To do so, go to the “BLAST” panel on the left side of the GUI.
Step 1 - Select Create/view BLAST search, this will open a new window
Step 2 - select build Blast database
Step 3 - Load from FASTA file -> navigate to the genome folder /opt/data/genome and select GCA_000164695.fasta
Step 4 - modify the blast filters to 95% identity
Step 6 - run blast
Step 7 - close this window
To visualise just these hits, go back to “Graph drawing” panel.
Set Scope to ‘Around BLAST hits’
Set Distance 2
The click on Draw graph
You should then see something like this:
In the following steps of this exercise, we will look at
performing co-assembly of multiple datasets. Due to computational
limitations, we can only look a example datasets. However, the
principles are the same. We have also pre-calculated some assemblies for
you. In the co-assembly directory, there are already 2 assemblies. We
have a single paired-end assembly.
megahit -1 clean_other/oral_human_example_1_splitac_kneaddata_paired_1.fastq -2 clean_other/oral_human_example_1_splitac_kneaddata_paired_1.fastq -o coassembly/assembly1 -t 2 --k-list 23,51,77
Now run the assembly_stats on the contigs for this assembly.
cd /opt/data
assembly_stats coassembly/assembly1/final.contigs.fa
How do these differ to the ones you generated previously? What may account for these differences?
We have also generated the first coassembly using MegaHIT.
This was produced using the following command. To specify the files, we
put all of the forward file as a comma separated list, and all of the
reversed as a comma separated list, which should be ordered that same in
both, such that the mate pairs match up.
cd /opt/data
megahit -1 clean_other/oral_human_example_1_splitac_kneaddata_paired_1.fastq,clean_other/oral_human_example_1_splitab_kneaddata_paired_1.fastq -2 clean_other/oral_human_example_1_splitac_kneaddata_paired_1.fastq,clean_other/oral_human_example_1_splitab_kneaddata_paired_2.fastq -o coassembly/assembly2 -t 2 --k-list 23,51,77
Now perform another co-assembly:
megahit -1 clean_other/oral_human_example_1_splitab_kneaddata_paired_1.fastq,clean_other/oral_human_example_1_splitac_kneaddata_paired_1.fastq,clean/oral_human_example_1_splitaa_kneaddata_paired_1.fastq -2 clean_other/oral_human_example_1_splitab_kneaddata_paired_2.fastq,clean_other/oral_human_example_1_splitac_kneaddata_paired_2.fastq,clean/oral_human_example_1_splitaa_kneaddata_paired_2.fastq -o coassembly/assembly3 -t 2 --k-list 23,51,77
This takes about 20-30 minutes. Also, if you are using a
laptop, make sure that it does not go into standby mode.

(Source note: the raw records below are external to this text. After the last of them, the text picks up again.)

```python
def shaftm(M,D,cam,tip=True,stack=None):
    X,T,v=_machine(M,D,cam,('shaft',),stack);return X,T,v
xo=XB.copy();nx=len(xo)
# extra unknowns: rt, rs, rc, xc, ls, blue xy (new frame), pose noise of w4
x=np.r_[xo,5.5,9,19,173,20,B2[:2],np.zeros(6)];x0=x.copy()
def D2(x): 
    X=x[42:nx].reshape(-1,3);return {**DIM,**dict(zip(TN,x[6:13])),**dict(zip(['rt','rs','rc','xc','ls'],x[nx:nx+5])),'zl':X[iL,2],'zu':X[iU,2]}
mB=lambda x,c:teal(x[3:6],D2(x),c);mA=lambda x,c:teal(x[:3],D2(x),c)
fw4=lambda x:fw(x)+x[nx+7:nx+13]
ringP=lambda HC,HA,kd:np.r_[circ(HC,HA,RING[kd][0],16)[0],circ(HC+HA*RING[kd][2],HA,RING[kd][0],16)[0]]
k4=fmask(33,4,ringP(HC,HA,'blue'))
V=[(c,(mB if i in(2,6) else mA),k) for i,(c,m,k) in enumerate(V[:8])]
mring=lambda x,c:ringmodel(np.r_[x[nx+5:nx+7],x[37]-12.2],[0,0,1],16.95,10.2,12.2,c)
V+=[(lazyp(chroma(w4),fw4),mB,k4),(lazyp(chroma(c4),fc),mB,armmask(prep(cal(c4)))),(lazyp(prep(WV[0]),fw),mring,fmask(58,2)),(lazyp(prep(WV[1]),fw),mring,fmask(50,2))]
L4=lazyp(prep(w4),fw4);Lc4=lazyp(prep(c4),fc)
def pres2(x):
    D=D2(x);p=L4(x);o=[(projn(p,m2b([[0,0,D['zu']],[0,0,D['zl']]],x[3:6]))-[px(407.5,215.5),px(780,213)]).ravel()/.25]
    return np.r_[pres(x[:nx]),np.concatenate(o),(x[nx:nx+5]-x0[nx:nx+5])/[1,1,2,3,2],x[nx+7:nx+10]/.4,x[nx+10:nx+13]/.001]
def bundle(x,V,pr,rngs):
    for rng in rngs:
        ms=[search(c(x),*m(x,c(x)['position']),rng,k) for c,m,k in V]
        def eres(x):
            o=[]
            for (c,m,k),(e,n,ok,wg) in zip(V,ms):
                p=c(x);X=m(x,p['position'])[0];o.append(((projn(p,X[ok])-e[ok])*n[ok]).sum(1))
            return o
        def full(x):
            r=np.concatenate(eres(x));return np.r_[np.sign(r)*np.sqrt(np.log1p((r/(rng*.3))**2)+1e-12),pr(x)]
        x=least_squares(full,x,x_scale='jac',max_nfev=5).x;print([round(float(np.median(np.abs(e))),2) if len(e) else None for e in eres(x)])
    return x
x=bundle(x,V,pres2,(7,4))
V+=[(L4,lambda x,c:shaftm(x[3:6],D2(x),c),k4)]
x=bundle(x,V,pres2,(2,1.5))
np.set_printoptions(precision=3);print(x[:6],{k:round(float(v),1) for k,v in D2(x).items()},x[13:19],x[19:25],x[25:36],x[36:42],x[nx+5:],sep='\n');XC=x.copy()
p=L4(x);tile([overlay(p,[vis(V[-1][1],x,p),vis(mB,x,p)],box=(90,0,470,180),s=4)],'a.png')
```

You should now have three different assemblies, two provide
and one generated by yourselves. Now let us compare the assemblies.
cd /opt/data
assembly_stats coassembly/assembly1/final.contigs.fa
assembly_stats coassembly/assembly2/final.contigs.fa
assembly_stats coassembly/assembly3/final.contigs.fa
We only have contigs.fa from MegaHIT, so the contigs and
scaffold sections are the same.
Has the assembly improved? If so how?